Stuart Briscoe says, When I talk to sick people, I see how much hope means to them.  At first they hope nothing is wrong.  When they discover that all is not well, they hope it is not serious.  When that hope perishes, they hope something can be done, but if they are told eventually there is ‘no hope,’ I, as a Christian, can remind them that there is hope even if death cannot be avoided.”  (from Communicators commentary on Romans)

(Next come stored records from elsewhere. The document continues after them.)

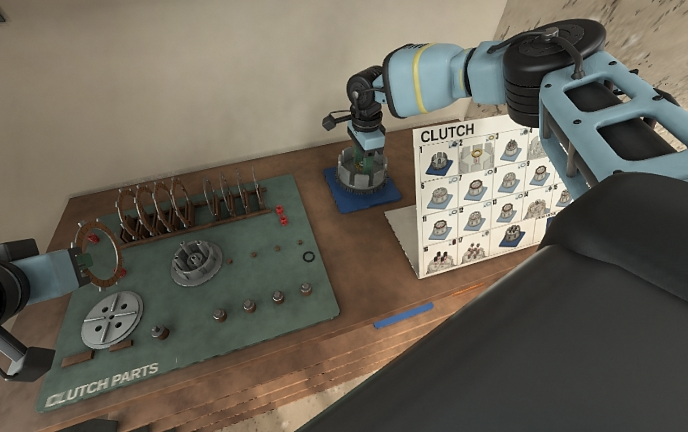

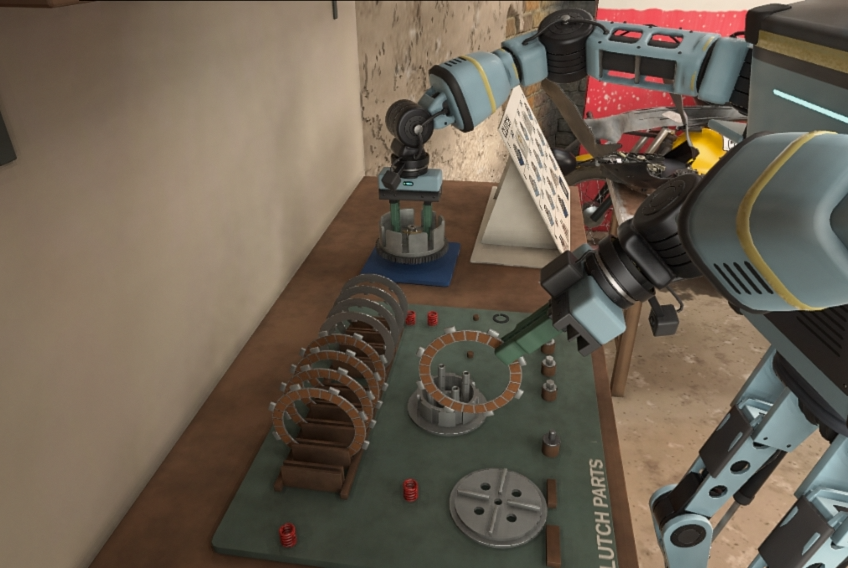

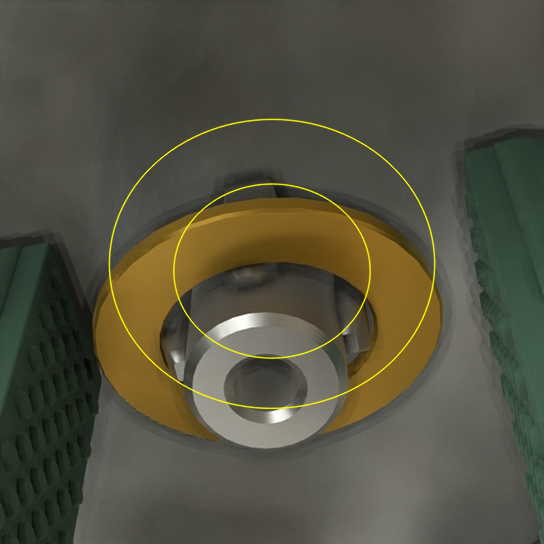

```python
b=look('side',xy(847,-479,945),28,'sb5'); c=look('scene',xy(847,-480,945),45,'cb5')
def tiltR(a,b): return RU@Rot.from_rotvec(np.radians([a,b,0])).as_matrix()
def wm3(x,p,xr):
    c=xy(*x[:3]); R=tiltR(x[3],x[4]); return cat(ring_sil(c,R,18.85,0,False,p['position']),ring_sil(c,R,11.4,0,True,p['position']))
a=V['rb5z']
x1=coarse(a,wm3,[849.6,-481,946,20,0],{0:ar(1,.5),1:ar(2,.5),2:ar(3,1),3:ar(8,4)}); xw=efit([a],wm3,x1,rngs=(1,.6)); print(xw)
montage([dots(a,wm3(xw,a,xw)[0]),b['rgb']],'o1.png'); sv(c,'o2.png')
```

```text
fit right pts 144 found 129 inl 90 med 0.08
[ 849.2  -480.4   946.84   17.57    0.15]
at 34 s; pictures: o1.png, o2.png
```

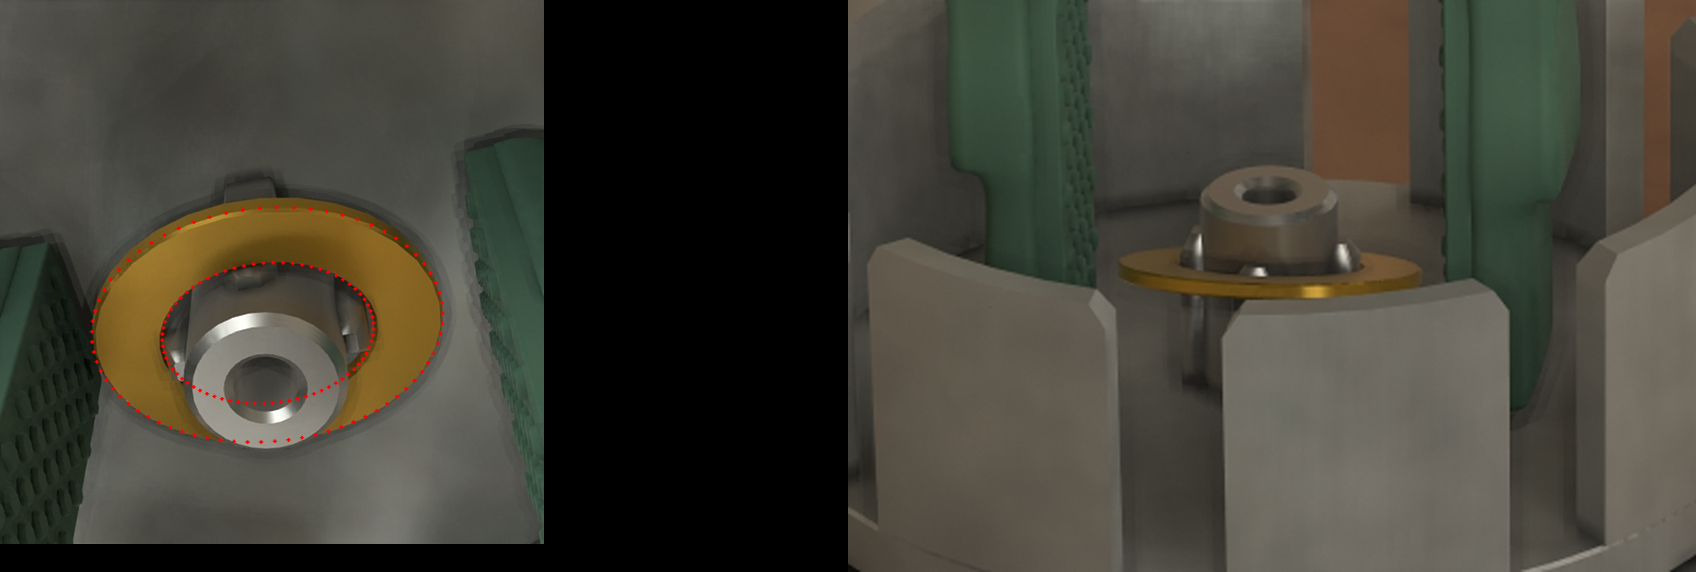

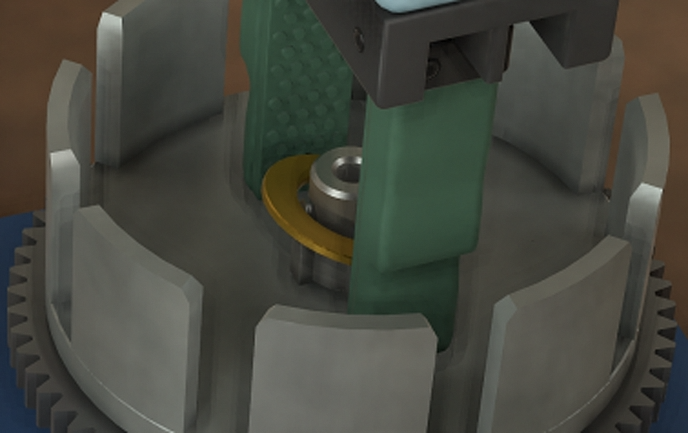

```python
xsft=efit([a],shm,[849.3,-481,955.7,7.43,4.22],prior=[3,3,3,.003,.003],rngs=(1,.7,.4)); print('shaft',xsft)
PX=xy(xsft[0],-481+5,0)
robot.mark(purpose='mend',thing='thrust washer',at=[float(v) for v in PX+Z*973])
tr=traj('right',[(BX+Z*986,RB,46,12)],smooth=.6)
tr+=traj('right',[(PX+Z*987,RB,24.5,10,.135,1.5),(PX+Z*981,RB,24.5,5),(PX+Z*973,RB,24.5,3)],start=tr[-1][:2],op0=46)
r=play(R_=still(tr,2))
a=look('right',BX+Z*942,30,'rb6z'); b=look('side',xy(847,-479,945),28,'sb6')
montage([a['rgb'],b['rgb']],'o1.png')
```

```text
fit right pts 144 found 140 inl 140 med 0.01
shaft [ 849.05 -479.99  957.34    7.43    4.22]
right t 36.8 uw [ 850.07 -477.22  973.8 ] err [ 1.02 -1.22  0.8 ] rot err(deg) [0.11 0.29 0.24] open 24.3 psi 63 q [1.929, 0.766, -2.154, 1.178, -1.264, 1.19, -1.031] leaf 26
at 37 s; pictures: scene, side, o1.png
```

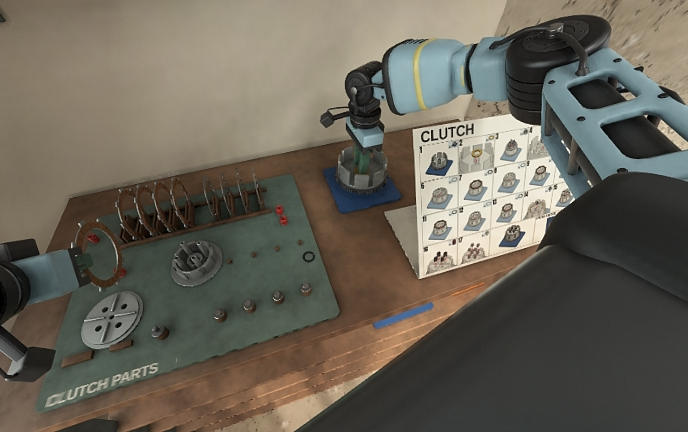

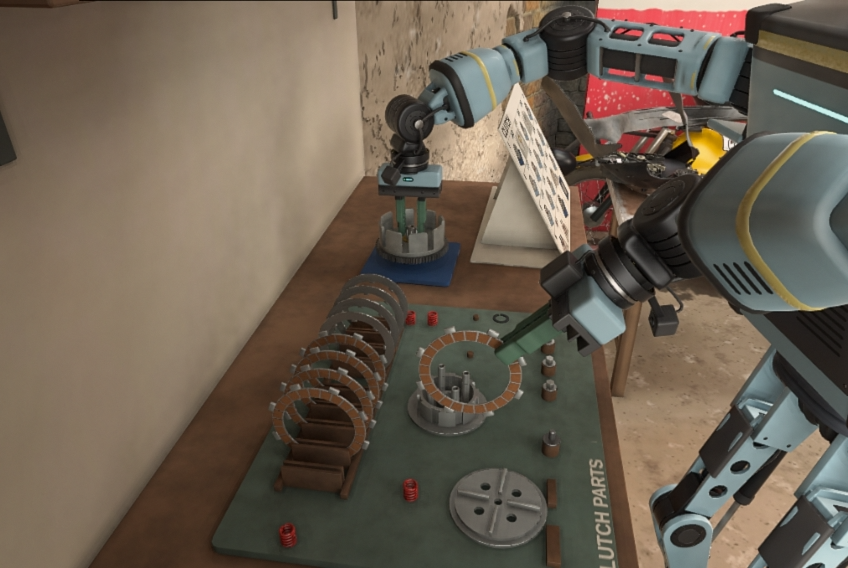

Before the crucifixion, the disciples thought that their hope was in God.  But when Jesus died, they discovered that they had been hoping in their own agenda.  They had not  been believing in Jesus, but in a messiah of their own making.  They needed to open their hearts to the real Jesus and to his agenda.  Jesus would indeed redeem Israel, as they had hoped, but not in the way that they hoped.   He would redeem Israel, and the whole world, by going to the cross and taking the world's sin with him.  He would set Israel free, not from Rome, but from bondage to sin and to death.   He is the Messiah, the Son of God, but on his own terms, not theirs.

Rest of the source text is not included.